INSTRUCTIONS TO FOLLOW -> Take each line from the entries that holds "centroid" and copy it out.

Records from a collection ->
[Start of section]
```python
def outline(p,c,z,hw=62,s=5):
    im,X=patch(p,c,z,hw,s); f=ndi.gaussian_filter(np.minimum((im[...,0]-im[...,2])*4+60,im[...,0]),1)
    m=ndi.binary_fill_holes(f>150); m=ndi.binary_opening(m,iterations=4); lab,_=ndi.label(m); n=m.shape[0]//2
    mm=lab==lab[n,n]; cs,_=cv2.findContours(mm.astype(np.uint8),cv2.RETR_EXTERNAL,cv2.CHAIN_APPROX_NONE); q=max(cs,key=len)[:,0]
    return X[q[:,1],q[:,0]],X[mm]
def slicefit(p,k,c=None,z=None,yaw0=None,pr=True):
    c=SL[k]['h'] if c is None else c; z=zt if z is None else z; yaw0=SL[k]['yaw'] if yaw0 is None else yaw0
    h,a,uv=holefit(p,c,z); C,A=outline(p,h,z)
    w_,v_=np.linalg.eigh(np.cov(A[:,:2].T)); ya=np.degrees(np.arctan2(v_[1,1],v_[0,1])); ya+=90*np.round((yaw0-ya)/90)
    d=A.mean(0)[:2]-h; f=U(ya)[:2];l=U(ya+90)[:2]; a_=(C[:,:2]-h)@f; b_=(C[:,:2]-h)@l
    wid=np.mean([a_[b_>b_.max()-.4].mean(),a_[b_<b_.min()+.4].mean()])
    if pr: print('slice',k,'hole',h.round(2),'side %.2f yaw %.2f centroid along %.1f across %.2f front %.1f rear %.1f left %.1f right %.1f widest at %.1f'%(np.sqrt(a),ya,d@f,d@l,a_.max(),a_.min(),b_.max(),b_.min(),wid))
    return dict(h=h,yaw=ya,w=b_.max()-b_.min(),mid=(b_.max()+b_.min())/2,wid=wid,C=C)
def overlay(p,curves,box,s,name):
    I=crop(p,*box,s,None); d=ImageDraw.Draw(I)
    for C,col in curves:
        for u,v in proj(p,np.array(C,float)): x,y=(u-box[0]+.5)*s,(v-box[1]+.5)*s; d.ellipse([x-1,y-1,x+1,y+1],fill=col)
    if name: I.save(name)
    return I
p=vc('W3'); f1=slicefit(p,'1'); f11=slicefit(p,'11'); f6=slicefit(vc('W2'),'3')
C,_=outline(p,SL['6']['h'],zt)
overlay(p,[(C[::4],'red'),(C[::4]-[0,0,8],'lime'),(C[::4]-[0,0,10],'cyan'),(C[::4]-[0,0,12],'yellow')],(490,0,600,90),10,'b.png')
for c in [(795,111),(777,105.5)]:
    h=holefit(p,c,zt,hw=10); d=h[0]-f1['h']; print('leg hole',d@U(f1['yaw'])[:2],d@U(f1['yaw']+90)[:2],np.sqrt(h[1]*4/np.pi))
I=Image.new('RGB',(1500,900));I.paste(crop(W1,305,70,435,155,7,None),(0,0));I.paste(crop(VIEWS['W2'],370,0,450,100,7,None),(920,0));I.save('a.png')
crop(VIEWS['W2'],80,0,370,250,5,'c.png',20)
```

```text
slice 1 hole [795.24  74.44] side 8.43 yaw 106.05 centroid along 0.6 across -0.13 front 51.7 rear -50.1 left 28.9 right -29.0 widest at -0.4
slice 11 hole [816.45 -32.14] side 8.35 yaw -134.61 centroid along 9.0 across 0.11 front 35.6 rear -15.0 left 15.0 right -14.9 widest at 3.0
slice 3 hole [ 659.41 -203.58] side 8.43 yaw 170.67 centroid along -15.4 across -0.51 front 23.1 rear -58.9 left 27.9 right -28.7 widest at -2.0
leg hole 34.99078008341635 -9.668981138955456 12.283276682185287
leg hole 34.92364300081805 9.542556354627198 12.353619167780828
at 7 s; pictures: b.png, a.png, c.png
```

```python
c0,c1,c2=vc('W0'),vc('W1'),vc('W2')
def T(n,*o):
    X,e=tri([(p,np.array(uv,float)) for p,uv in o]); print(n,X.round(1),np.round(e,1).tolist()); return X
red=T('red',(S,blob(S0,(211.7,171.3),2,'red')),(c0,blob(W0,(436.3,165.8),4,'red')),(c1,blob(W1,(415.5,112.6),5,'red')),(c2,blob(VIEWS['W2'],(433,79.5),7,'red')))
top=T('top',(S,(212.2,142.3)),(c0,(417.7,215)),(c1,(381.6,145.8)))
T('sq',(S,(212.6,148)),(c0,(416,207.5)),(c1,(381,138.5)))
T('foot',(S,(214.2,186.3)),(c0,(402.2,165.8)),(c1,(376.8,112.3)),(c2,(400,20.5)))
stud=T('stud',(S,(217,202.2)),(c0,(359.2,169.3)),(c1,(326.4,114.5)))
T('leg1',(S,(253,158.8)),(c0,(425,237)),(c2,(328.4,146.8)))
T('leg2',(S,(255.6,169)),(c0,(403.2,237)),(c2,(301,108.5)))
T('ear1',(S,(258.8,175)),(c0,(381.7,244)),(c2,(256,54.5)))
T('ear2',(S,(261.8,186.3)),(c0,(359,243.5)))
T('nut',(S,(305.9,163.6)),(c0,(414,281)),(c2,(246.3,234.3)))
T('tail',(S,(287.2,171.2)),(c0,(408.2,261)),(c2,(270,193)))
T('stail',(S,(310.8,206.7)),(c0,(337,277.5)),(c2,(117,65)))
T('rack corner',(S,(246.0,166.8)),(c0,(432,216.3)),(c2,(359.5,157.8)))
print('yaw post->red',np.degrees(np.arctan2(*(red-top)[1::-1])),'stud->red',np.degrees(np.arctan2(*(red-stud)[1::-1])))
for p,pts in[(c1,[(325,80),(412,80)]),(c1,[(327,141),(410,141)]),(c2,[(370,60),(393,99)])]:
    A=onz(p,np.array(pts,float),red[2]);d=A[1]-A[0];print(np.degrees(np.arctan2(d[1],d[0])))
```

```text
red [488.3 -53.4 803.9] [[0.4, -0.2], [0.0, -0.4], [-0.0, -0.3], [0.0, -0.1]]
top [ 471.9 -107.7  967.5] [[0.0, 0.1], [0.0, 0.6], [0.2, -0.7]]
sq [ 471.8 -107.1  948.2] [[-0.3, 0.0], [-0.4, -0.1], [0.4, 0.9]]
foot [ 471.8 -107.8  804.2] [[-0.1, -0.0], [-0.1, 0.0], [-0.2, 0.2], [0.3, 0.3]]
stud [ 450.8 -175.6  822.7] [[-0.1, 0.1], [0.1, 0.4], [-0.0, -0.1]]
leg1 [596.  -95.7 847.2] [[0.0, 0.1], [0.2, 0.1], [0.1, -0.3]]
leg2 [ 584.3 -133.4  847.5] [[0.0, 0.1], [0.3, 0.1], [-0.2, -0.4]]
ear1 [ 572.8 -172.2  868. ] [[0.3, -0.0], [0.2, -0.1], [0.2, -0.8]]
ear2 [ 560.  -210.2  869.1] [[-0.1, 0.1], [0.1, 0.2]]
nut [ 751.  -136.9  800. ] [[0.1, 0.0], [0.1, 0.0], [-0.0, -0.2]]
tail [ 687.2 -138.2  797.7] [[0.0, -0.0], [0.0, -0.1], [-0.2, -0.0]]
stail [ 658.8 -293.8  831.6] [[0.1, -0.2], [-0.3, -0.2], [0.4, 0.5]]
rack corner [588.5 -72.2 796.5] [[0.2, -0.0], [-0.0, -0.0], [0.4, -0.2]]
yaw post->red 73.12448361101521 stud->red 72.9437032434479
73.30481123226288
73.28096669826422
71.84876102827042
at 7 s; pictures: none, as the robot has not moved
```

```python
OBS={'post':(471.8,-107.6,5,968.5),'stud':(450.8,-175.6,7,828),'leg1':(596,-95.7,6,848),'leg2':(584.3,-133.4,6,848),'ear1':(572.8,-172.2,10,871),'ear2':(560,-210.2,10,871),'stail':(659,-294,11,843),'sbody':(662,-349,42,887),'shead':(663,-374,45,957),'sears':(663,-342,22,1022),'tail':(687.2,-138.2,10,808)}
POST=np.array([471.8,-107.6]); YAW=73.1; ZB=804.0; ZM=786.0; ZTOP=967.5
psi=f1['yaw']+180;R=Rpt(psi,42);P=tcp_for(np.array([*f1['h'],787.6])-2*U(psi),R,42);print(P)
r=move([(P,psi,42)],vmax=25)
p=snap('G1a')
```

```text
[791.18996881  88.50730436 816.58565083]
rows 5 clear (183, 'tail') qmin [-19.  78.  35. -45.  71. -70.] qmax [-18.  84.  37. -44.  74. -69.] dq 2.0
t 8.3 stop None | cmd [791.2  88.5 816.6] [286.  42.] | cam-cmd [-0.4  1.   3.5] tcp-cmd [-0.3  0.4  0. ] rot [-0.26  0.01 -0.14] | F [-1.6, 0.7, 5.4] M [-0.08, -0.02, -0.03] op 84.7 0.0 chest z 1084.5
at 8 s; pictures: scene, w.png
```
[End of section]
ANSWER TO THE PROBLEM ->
    if pr: print('slice',k,'hole',h.round(2),'side %.2f yaw %.2f centroid along %.1f across %.2f front %.1f rear %.1f left %.1f right %.1f widest at %.1f'%(np.sqrt(a),ya,d@f,d@l,a_.max(),a_.min(),b_.max(),b_.min(),wid))
slice 1 hole [795.24  74.44] side 8.43 yaw 106.05 centroid along 0.6 across -0.13 front 51.7 rear -50.1 left 28.9 right -29.0 widest at -0.4
slice 11 hole [816.45 -32.14] side 8.35 yaw -134.61 centroid along 9.0 across 0.11 front 35.6 rear -15.0 left 15.0 right -14.9 widest at 3.0
slice 3 hole [ 659.41 -203.58] side 8.43 yaw 170.67 centroid along -15.4 across -0.51 front 23.1 rear -58.9 left 27.9 right -28.7 widest at -2.0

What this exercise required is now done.